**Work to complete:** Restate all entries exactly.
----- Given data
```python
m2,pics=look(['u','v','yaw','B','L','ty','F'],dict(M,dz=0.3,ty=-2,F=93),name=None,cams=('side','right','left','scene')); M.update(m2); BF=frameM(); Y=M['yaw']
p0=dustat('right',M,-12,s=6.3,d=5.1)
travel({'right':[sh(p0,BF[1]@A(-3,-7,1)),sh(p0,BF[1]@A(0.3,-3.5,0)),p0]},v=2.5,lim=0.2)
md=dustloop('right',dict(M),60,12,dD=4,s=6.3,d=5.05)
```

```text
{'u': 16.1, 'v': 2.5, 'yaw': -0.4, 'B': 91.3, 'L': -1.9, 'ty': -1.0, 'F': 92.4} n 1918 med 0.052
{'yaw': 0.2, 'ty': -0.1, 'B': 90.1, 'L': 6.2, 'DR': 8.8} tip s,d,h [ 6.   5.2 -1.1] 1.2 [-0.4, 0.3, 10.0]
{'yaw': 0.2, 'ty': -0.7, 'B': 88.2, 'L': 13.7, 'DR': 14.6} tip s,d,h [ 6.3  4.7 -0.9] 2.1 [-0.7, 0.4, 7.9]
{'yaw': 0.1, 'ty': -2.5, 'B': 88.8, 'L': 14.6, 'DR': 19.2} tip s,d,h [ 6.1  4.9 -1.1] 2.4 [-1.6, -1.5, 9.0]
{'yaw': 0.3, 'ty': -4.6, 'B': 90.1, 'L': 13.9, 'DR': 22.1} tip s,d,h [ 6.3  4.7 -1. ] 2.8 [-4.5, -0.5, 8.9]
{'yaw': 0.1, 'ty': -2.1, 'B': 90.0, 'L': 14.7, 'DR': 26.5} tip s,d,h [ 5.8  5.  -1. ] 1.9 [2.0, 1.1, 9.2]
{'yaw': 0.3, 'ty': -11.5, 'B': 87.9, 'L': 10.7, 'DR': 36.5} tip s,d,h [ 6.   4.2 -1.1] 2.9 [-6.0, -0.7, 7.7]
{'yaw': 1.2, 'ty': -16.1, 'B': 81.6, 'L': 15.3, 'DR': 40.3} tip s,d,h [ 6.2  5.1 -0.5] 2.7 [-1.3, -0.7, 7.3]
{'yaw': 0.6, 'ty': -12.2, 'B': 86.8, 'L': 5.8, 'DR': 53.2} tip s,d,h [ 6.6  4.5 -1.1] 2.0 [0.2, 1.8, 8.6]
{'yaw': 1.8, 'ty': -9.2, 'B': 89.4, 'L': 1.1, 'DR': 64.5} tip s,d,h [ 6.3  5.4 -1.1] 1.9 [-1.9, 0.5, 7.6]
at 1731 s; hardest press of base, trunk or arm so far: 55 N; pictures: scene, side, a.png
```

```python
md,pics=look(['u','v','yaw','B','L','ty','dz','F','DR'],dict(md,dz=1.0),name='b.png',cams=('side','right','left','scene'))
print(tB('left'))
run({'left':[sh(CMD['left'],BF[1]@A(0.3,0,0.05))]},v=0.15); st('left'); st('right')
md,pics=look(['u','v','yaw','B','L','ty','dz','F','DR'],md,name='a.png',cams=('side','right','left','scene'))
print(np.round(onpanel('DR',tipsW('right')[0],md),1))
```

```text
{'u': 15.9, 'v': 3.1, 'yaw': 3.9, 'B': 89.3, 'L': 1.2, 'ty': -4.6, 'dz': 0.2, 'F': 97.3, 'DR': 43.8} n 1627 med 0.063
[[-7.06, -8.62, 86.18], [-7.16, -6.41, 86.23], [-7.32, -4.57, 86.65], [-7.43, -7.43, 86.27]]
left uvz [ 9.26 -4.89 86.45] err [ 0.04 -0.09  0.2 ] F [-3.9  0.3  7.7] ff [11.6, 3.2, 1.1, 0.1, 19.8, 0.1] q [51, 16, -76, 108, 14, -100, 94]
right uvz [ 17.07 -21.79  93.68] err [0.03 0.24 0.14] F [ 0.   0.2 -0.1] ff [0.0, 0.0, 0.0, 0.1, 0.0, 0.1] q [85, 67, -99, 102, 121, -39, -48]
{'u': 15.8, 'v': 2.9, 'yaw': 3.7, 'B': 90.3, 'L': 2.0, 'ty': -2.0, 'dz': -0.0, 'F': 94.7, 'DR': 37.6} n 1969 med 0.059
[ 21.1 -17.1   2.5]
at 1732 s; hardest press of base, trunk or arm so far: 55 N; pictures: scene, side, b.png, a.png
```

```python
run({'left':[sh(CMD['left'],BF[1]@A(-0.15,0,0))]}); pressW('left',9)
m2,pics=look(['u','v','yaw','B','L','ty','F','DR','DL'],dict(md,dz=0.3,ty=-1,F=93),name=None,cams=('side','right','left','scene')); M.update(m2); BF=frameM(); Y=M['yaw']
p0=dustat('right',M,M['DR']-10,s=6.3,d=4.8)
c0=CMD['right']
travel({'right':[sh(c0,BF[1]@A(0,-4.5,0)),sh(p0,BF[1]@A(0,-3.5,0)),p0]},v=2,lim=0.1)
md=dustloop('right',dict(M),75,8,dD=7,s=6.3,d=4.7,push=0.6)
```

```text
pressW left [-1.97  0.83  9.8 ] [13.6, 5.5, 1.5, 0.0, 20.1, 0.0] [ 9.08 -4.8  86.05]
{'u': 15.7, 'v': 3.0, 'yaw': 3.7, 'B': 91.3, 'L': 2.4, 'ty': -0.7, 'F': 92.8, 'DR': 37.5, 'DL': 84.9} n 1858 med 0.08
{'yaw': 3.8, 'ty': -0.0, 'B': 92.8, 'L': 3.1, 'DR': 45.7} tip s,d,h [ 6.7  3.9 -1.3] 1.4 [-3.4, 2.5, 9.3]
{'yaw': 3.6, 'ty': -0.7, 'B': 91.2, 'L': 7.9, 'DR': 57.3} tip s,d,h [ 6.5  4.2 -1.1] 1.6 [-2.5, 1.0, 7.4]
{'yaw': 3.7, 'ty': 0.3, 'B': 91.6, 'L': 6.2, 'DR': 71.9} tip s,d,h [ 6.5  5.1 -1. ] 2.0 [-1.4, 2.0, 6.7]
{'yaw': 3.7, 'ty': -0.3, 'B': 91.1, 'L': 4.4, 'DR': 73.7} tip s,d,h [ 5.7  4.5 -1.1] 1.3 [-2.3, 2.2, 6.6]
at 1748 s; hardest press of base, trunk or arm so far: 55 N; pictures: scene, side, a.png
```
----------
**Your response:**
```python
m2,pics=look(['u','v','yaw','B','L','ty','F'],dict(M,dz=0.3,ty=-2,F=93),name=None,cams=('side','right','left','scene')); M.update(m2); BF=frameM(); Y=M['yaw']
p0=dustat('right',M,-12,s=6.3,d=5.1)
travel({'right':[sh(p0,BF[1]@A(-3,-7,1)),sh(p0,BF[1]@A(0.3,-3.5,0)),p0]},v=2.5,lim=0.2)
md=dustloop('right',dict(M),60,12,dD=4,s=6.3,d=5.05)
```

```text
{'u': 16.1, 'v': 2.5, 'yaw': -0.4, 'B': 91.3, 'L': -1.9, 'ty': -1.0, 'F': 92.4} n 1918 med 0.052
{'yaw': 0.2, 'ty': -0.1, 'B': 90.1, 'L': 6.2, 'DR': 8.8} tip s,d,h [ 6.   5.2 -1.1] 1.2 [-0.4, 0.3, 10.0]
{'yaw': 0.2, 'ty': -0.7, 'B': 88.2, 'L': 13.7, 'DR': 14.6} tip s,d,h [ 6.3  4.7 -0.9] 2.1 [-0.7, 0.4, 7.9]
{'yaw': 0.1, 'ty': -2.5, 'B': 88.8, 'L': 14.6, 'DR': 19.2} tip s,d,h [ 6.1  4.9 -1.1] 2.4 [-1.6, -1.5, 9.0]
{'yaw': 0.3, 'ty': -4.6, 'B': 90.1, 'L': 13.9, 'DR': 22.1} tip s,d,h [ 6.3  4.7 -1. ] 2.8 [-4.5, -0.5, 8.9]
{'yaw': 0.1, 'ty': -2.1, 'B': 90.0, 'L': 14.7, 'DR': 26.5} tip s,d,h [ 5.8  5.  -1. ] 1.9 [2.0, 1.1, 9.2]
{'yaw': 0.3, 'ty': -11.5, 'B': 87.9, 'L': 10.7, 'DR': 36.5} tip s,d,h [ 6.   4.2 -1.1] 2.9 [-6.0, -0.7, 7.7]
{'yaw': 1.2, 'ty': -16.1, 'B': 81.6, 'L': 15.3, 'DR': 40.3} tip s,d,h [ 6.2  5.1 -0.5] 2.7 [-1.3, -0.7, 7.3]
{'yaw': 0.6, 'ty': -12.2, 'B': 86.8, 'L': 5.8, 'DR': 53.2} tip s,d,h [ 6.6  4.5 -1.1] 2.0 [0.2, 1.8, 8.6]
{'yaw': 1.8, 'ty': -9.2, 'B': 89.4, 'L': 1.1, 'DR': 64.5} tip s,d,h [ 6.3  5.4 -1.1] 1.9 [-1.9, 0.5, 7.6]
at 1731 s; hardest press of base, trunk or arm so far: 55 N; pictures: scene, side, a.png
```

```python
md,pics=look(['u','v','yaw','B','L','ty','dz','F','DR'],dict(md,dz=1.0),name='b.png',cams=('side','right','left','scene'))
print(tB('left'))
run({'left':[sh(CMD['left'],BF[1]@A(0.3,0,0.05))]},v=0.15); st('left'); st('right')
md,pics=look(['u','v','yaw','B','L','ty','dz','F','DR'],md,name='a.png',cams=('side','right','left','scene'))
print(np.round(onpanel('DR',tipsW('right')[0],md),1))
```

```text
{'u': 15.9, 'v': 3.1, 'yaw': 3.9, 'B': 89.3, 'L': 1.2, 'ty': -4.6, 'dz': 0.2, 'F': 97.3, 'DR': 43.8} n 1627 med 0.063
[[-7.06, -8.62, 86.18], [-7.16, -6.41, 86.23], [-7.32, -4.57, 86.65], [-7.43, -7.43, 86.27]]
left uvz [ 9.26 -4.89 86.45] err [ 0.04 -0.09  0.2 ] F [-3.9  0.3  7.7] ff [11.6, 3.2, 1.1, 0.1, 19.8, 0.1] q [51, 16, -76, 108, 14, -100, 94]
right uvz [ 17.07 -21.79  93.68] err [0.03 0.24 0.14] F [ 0.   0.2 -0.1] ff [0.0, 0.0, 0.0, 0.1, 0.0, 0.1] q [85, 67, -99, 102, 121, -39, -48]
{'u': 15.8, 'v': 2.9, 'yaw': 3.7, 'B': 90.3, 'L': 2.0, 'ty': -2.0, 'dz': -0.0, 'F': 94.7, 'DR': 37.6} n 1969 med 0.059
[ 21.1 -17.1   2.5]
at 1732 s; hardest press of base, trunk or arm so far: 55 N; pictures: scene, side, b.png, a.png
```

```python
run({'left':[sh(CMD['left'],BF[1]@A(-0.15,0,0))]}); pressW('left',9)
m2,pics=look(['u','v','yaw','B','L','ty','F','DR','DL'],dict(md,dz=0.3,ty=-1,F=93),name=None,cams=('side','right','left','scene')); M.update(m2); BF=frameM(); Y=M['yaw']
p0=dustat('right',M,M['DR']-10,s=6.3,d=4.8)
c0=CMD['right']
travel({'right':[sh(c0,BF[1]@A(0,-4.5,0)),sh(p0,BF[1]@A(0,-3.5,0)),p0]},v=2,lim=0.1)
md=dustloop('right',dict(M),75,8,dD=7,s=6.3,d=4.7,push=0.6)
```

```text
pressW left [-1.97  0.83  9.8 ] [13.6, 5.5, 1.5, 0.0, 20.1, 0.0] [ 9.08 -4.8  86.05]
{'u': 15.7, 'v': 3.0, 'yaw': 3.7, 'B': 91.3, 'L': 2.4, 'ty': -0.7, 'F': 92.8, 'DR': 37.5, 'DL': 84.9} n 1858 med 0.08
{'yaw': 3.8, 'ty': -0.0, 'B': 92.8, 'L': 3.1, 'DR': 45.7} tip s,d,h [ 6.7  3.9 -1.3] 1.4 [-3.4, 2.5, 9.3]
{'yaw': 3.6, 'ty': -0.7, 'B': 91.2, 'L': 7.9, 'DR': 57.3} tip s,d,h [ 6.5  4.2 -1.1] 1.6 [-2.5, 1.0, 7.4]
{'yaw': 3.7, 'ty': 0.3, 'B': 91.6, 'L': 6.2, 'DR': 71.9} tip s,d,h [ 6.5  5.1 -1. ] 2.0 [-1.4, 2.0, 6.7]
{'yaw': 3.7, 'ty': -0.3, 'B': 91.1, 'L': 4.4, 'DR': 73.7} tip s,d,h [ 5.7  4.5 -1.1] 1.3 [-2.3, 2.2, 6.6]
at 1748 s; hardest press of base, trunk or arm so far: 55 N; pictures: scene, side, a.png
```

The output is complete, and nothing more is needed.